What she says about kinship and intimacy is quite touching. I don't know if I believe in collectives, but I also don't know how far I can see beyond my inherited notions of sexual jealousy, &c., because I haven't pushed my own personal envelope very far in that regard.

Anyway, very cool.
posted by stoneandstar at 9:53 PM on April 20, 2013 [5 favorites]


*amend to say I may be conflating Deenie with another young adult story?
posted by stoneandstar at 10:26 PM on April 20, 2013


ennui.bz, thank you for introducing me to Drucilla Cornell! I can't agree more that freedom within the current model of monogamy is a recipe for loneliness and desperation.

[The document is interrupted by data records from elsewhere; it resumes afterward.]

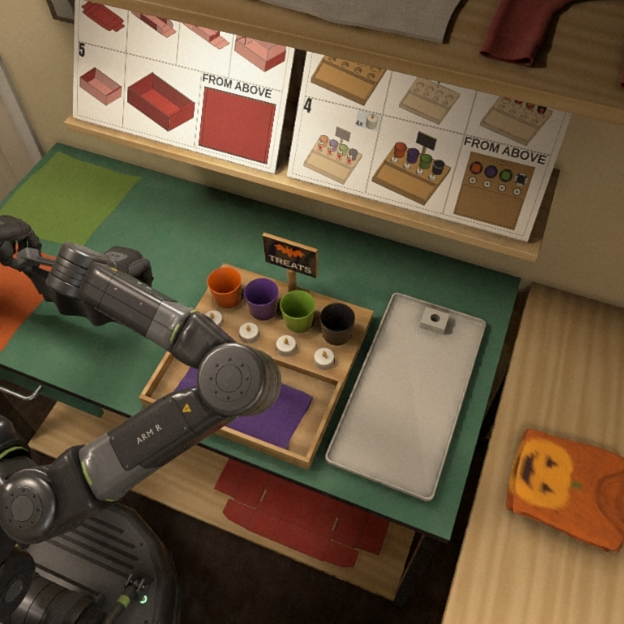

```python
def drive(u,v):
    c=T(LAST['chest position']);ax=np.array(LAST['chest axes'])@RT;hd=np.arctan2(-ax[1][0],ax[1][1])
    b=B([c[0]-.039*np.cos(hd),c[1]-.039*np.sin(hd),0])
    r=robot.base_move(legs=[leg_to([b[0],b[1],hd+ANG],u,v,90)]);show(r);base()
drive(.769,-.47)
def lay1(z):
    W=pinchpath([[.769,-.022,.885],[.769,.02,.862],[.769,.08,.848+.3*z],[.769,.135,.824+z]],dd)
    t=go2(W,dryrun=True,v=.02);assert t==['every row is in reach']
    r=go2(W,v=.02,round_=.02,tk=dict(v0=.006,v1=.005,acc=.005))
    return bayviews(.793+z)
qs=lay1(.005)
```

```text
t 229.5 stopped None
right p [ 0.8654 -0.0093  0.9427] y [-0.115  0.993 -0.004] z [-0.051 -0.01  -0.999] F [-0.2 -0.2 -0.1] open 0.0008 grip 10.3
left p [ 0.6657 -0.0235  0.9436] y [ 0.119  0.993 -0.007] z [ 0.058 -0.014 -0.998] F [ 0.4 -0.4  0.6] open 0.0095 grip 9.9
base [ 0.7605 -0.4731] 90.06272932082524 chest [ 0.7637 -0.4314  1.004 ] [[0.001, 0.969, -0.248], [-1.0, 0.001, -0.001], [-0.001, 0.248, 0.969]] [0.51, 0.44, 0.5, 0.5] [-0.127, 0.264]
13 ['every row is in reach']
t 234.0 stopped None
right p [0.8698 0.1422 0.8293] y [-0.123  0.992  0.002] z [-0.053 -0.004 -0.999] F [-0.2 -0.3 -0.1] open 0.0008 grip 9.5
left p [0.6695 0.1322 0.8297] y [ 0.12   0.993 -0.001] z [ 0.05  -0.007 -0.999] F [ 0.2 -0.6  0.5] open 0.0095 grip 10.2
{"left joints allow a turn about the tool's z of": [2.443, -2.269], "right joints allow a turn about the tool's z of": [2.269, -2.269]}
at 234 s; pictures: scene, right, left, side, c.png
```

I don't know how long it will be before we see widespread communal living, but I think there's plenty we can do in the meantime just being more honest and open about our needs, and supporting each other through intentional families.

P.S. I also found Christopher Ryan's comparison of monogamy and vegetarianism insightful and entertaining.
posted by finnegans at 7:28 PM on April 21, 2013 [1 favorite]


I prefer celibacy to reading Hegel.
posted by snottydick at 5:48 AM on April 22, 2013 [1 favorite]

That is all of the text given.